I don't think I've ever seen Memtest fail to identify issues with RAM. In my opinion you can count your RAM out as the issue.

That's the only good news in this... because that, in my opinion, only leaves your GPU and those artifact are either dead pixel in your screen or your GPU failing. Dead pixels don't tend to fix themselves and they typically don't appear in random, separated, spots.

I'm personally of the opinion that it's time to start the RMA process for your GPU. Of course you could give it a few hours or try gaming a bit to really give it a go and see but I feel like everything always circles back to your GPU.
 
Well, that's both good news and bad news.

I don't think I've ever seen Memtest fail to identify issues with RAM. In my opinion you can count your RAM out as the issue.

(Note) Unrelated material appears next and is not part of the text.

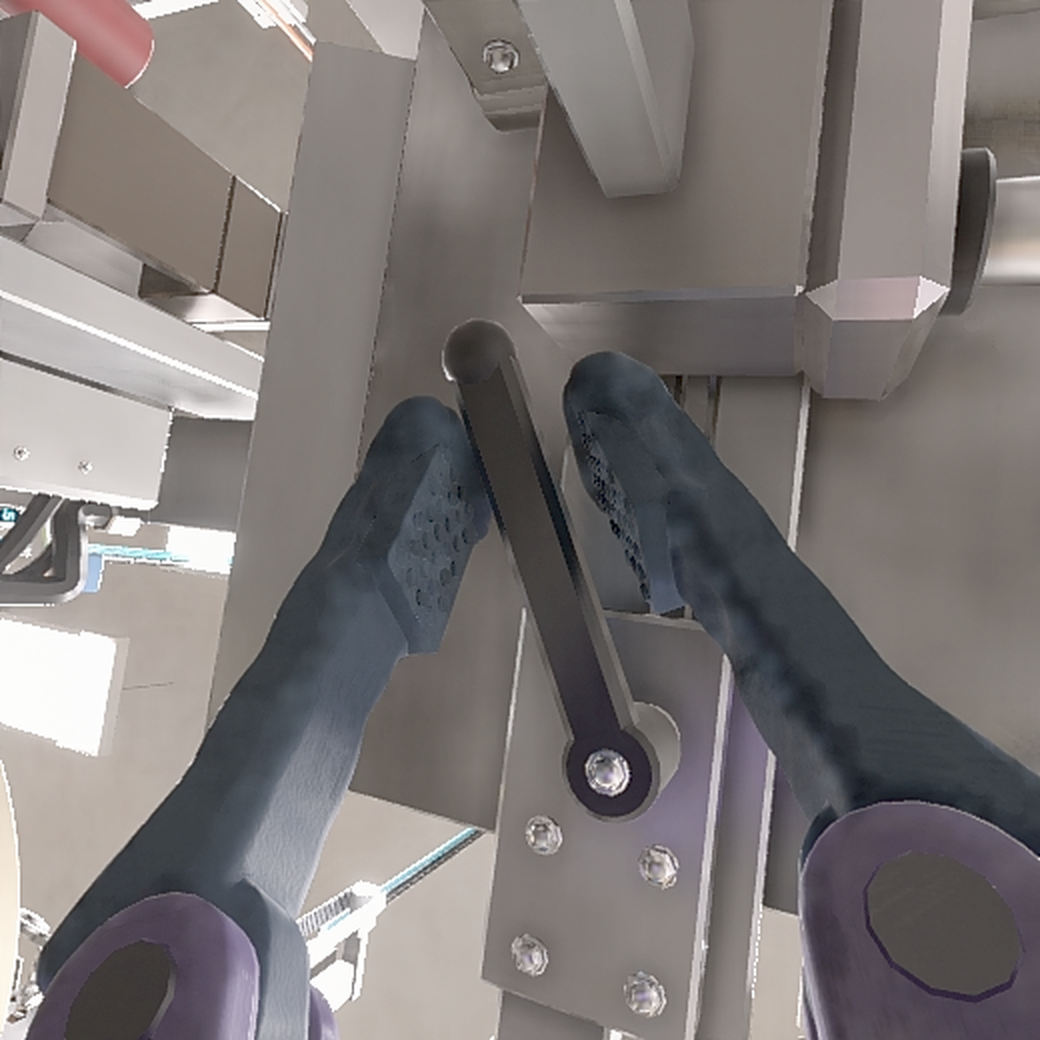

That's the only good news in this... because that, in my opinion, only leaves your GPU and those artifact are either dead pixel in your screen or your GPU failing. Dead pixels don't tend to fix themselves and they typically don't appear in random, separated, spots.

I'm personally of the opinion that it's time to start the RMA process for your GPU. Of course you could give it a few hours or try gaming a bit to really give it a go and see but I feel like everything always circles back to your GPU.

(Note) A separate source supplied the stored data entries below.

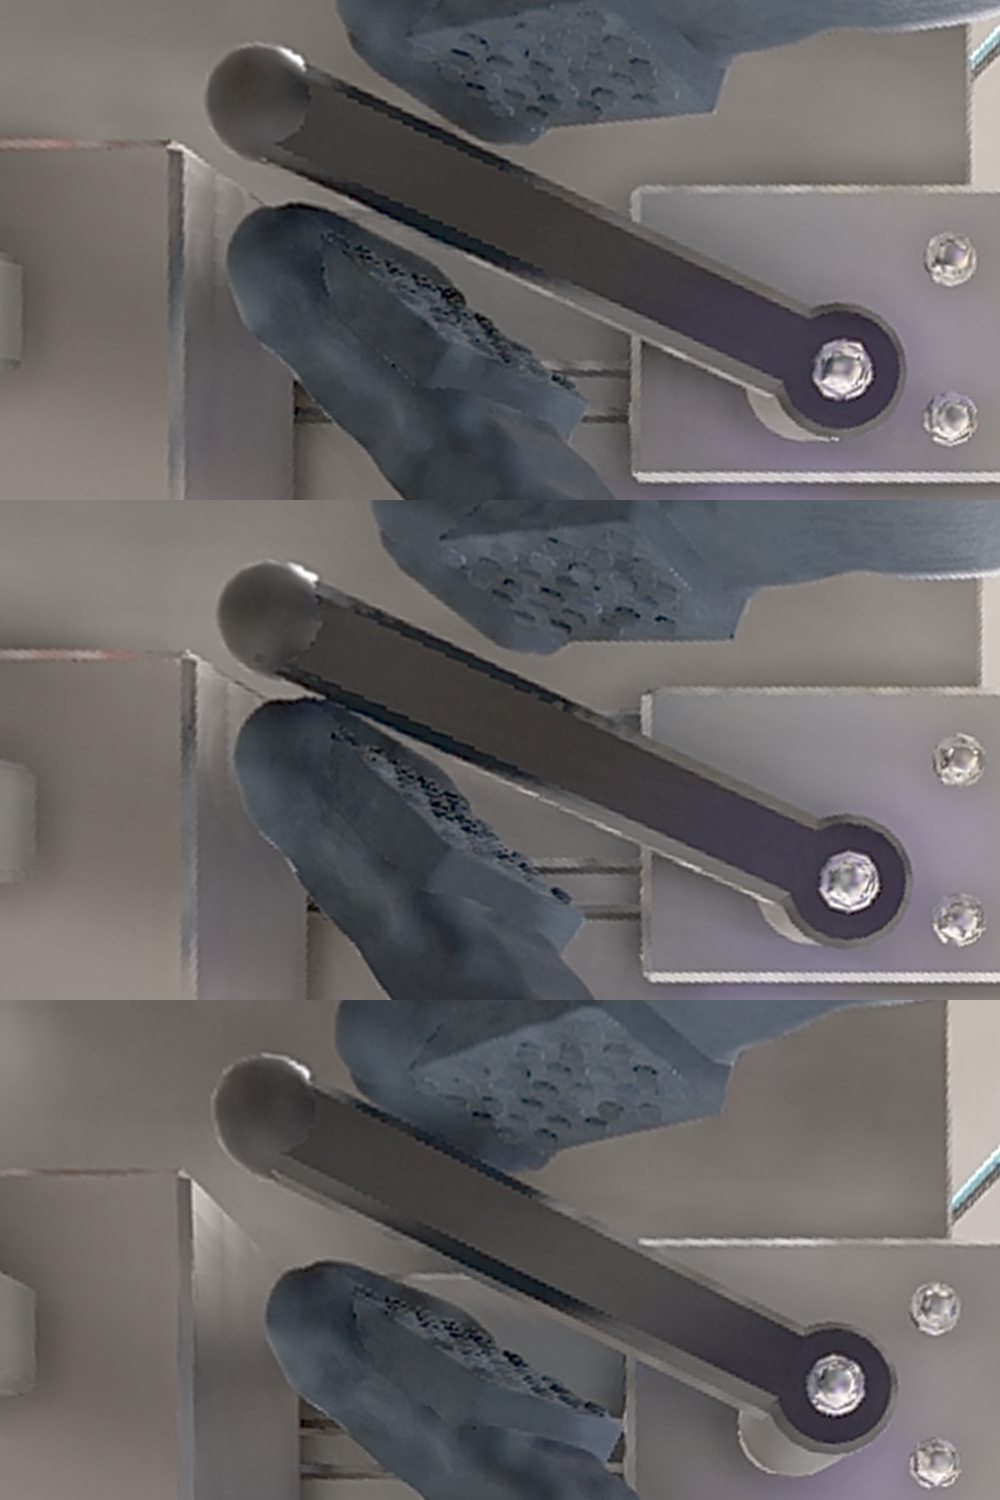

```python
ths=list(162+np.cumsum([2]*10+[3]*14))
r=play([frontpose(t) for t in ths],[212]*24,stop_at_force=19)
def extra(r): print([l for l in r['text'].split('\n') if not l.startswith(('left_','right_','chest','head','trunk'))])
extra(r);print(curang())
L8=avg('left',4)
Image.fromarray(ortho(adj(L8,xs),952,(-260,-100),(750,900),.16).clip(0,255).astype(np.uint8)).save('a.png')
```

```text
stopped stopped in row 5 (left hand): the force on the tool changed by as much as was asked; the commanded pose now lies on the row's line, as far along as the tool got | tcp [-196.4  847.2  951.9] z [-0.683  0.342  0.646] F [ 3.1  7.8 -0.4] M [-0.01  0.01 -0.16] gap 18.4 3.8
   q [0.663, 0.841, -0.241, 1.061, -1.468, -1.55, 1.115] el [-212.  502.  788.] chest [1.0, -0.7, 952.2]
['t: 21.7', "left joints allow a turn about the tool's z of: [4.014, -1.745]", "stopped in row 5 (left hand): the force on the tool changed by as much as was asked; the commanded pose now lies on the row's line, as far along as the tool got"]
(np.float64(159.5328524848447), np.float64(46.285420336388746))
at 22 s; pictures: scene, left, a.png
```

i don't think its dead pixels, the screen is new and i just checked with https://deadpixeltest.org/ which gave me eye cancer but i didn't see any dead pixel

also i just played cyberpunk on that 1080Ti for an hour without any issue
 
i don't think its dead pixels, the screen is new and i just checked with https://deadpixeltest.org/ which gave me eye cancer but i didn't see any dead pixel

also i just played cyberpunk on that 1080Ti for an hour without any issue

Yeah, sorry if I was unclear. I meant that this is clearly not dead pixels.

We are really back to your GPU being the issue as I first thought. I get why you feel it's early to claim victory though.

I don't know how you bought the PC but I'd get in touch with them with a quick rundown of everything that happened/you tried. I really can't imagine you getting pushback on this.